After solving this problem, you will be able to:

  • Apply the arithmetic sum formula n(n+1)/2 to solve missing element problems
  • Use XOR properties to find a single missing element without overflow
  • Choose between sum formula and XOR based on constraints
  • Handle potential integer overflow in mathematical computations

Problem Statement

Problem: You are given all numbers from 1 to n except one. Your task is to find the missing number.

Input:

  • Line 1: An integer n (the range is 1 to n)
  • Line 2: n-1 distinct integers, each between 1 and n

Output:

  • The missing number

Constraints:

  • 2 <= n <= 2 * 10^5

Example

Input:
5
2 3 1 5

Output:
4

Explanation: The numbers from 1 to 5 are {1, 2, 3, 4, 5}. We have {1, 2, 3, 5}, so 4 is missing.


Intuition: How to Think About This Problem

Pattern Recognition

Key Question: If we know what the complete set should sum to, how can we find what is missing?

The sum of numbers 1 to n is n(n+1)/2. If one number is missing, the difference between the expected sum and the actual sum gives us the missing number.

Alternatively, XOR has a special property: a XOR a = 0. If we XOR all numbers from 1 to n with all given numbers, every number that appears twice cancels out, leaving only the missing number.

Breaking Down the Problem

  1. What are we looking for?

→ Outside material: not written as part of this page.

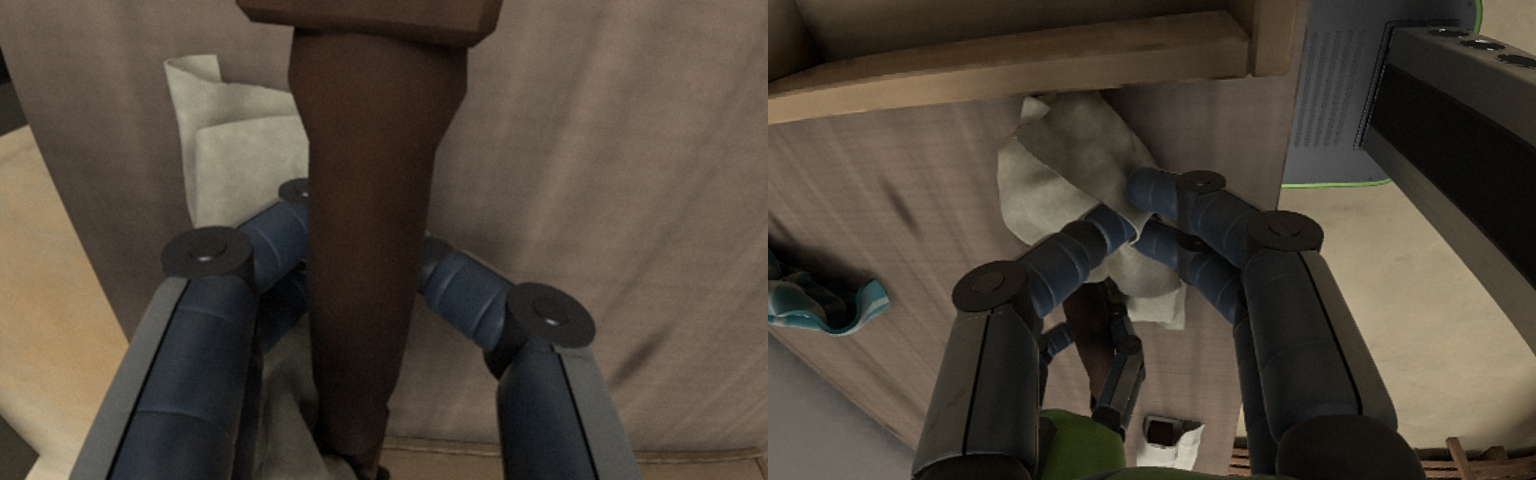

The single number missing from the sequence 1 to n
  2. What information do we have? All n-1 numbers that are present
  3. What is the relationship? Missing = Expected - Actual (for sum) or Missing = XOR of all (for XOR)

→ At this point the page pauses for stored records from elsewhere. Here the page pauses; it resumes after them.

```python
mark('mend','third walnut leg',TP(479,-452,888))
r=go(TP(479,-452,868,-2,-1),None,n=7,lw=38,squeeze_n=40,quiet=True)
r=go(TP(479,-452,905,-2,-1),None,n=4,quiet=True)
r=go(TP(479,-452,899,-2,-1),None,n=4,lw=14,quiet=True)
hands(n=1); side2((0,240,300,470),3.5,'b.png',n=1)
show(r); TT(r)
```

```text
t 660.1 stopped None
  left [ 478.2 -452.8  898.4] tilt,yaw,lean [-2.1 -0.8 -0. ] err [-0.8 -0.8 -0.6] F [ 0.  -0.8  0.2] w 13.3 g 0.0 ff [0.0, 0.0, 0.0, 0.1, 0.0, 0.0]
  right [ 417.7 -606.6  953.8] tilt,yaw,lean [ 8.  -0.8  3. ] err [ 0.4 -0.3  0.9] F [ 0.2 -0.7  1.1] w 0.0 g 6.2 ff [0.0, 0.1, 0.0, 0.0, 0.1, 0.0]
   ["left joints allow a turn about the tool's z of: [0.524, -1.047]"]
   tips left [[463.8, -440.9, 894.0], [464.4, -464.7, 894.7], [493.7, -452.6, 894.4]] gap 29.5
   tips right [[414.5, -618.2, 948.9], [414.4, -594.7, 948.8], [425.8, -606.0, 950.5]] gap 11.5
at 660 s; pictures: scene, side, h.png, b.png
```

Solution 1: Sum Formula Approach

Idea

Calculate the expected sum of 1 to n using the formula n(n+1)/2, then subtract the sum of given numbers.

Code

Python:

def find_missing_sum(n, arr):
  """
  Time: O(n), Space: O(1)
  """
  expected_sum = n * (n + 1) // 2
  actual_sum = sum(arr)
  return expected_sum - actual_sum

n = int(input())
arr = list(map(int, input().split()))
print(find_missing_sum(n, arr))

Complexity

Metric Value Explanation
Time O(n) Single pass to compute sum
Space O(1) Only storing sums

Solution 2: XOR Approach

Key Insight

The Trick: XOR of a number with itself is 0, and XOR is both commutative and associative.

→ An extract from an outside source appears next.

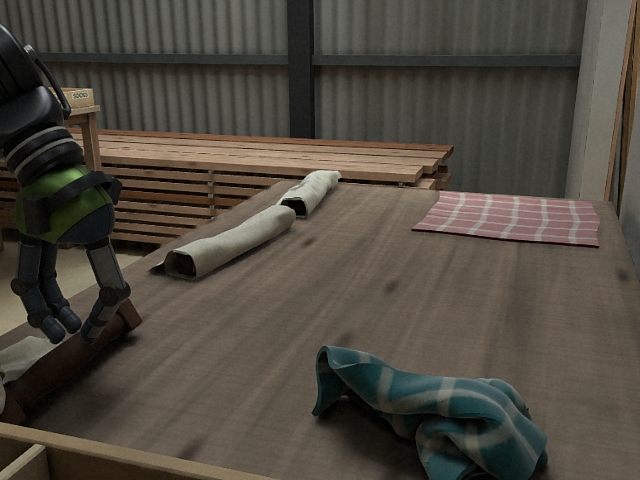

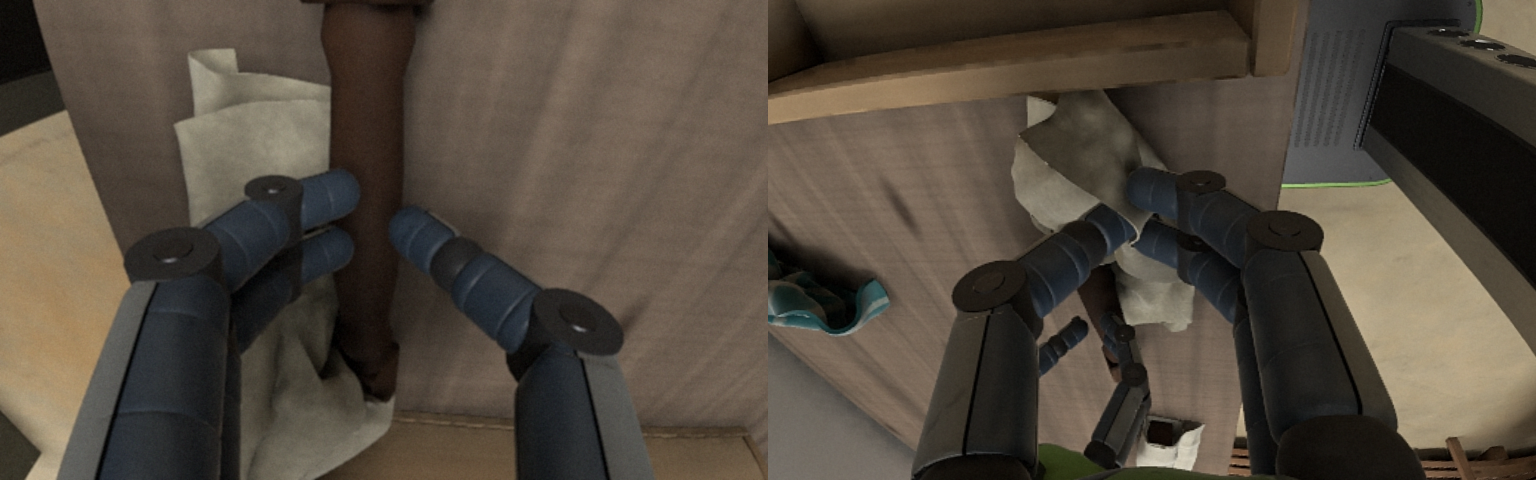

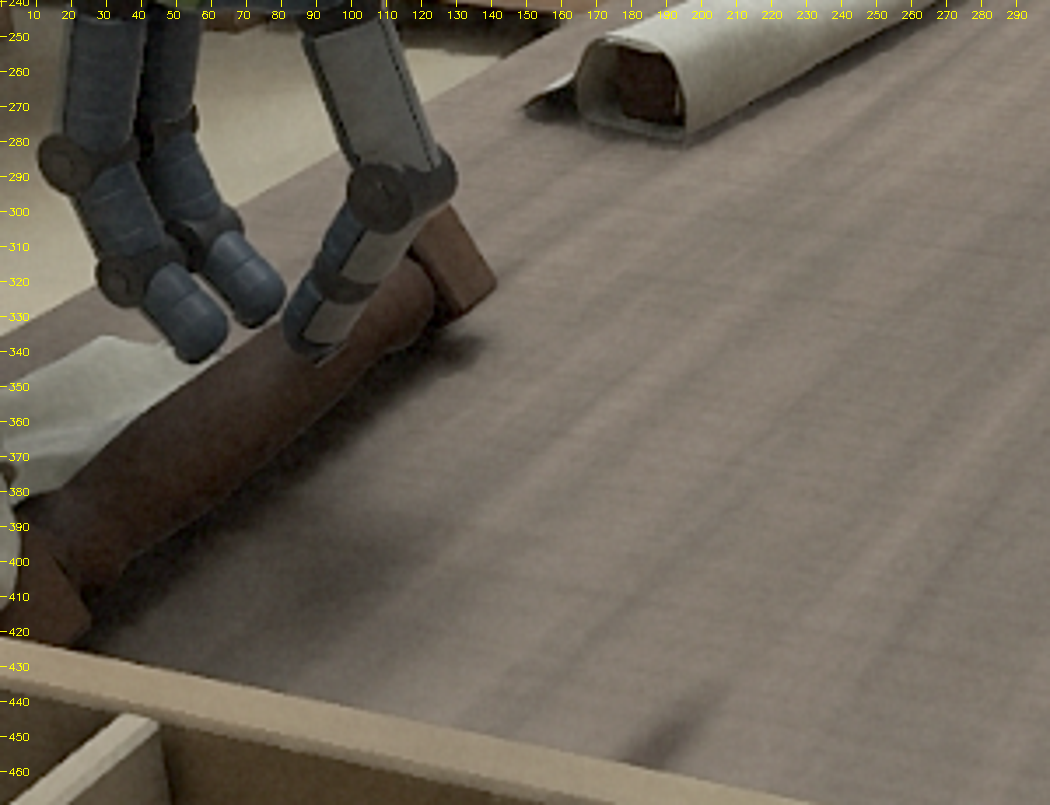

If we XOR all numbers from 1 to n together, then XOR with all given numbers, each number that appears twice will cancel out (a XOR a = 0), leaving only the missing number.

Dry Run Example

Let’s trace through with input n = 5, arr = [2, 3, 1, 5]:

Initial: result = 0

XOR with 1 to n:
  result = 0 ^ 1 = 1
  result = 1 ^ 2 = 3
  result = 3 ^ 3 = 0
  result = 0 ^ 4 = 4
  result = 4 ^ 5 = 1

XOR with given array [2, 3, 1, 5]:
  result = 1 ^ 2 = 3
  result = 3 ^ 3 = 0
  result = 0 ^ 1 = 1
  result = 1 ^ 5 = 4

Answer: 4

Visual Diagram

Numbers 1-5:    1   2   3   4   5
Given array:    1   2   3   -   5
XOR pairs:     1^1 2^2 3^3     5^5  = 0 each

Unpaired:              4  -> Answer!

Code

Python:

def find_missing_xor(n, arr):
  """
  Time: O(n), Space: O(1)
  """
  result = 0
  for i in range(1, n + 1):
    result ^= i
  for num in arr:
    result ^= num
  return result

n = int(input())
arr = list(map(int, input().split()))
print(find_missing_xor(n, arr))

Complexity

Metric Value Explanation
Time O(n) Two passes through data
Space O(1) Only storing a single integer

Common Mistakes

Mistake 1: Integer Overflow with Sum Formula

Problem: For n = 210^5, the sum is approximately 210^10, exceeding int range.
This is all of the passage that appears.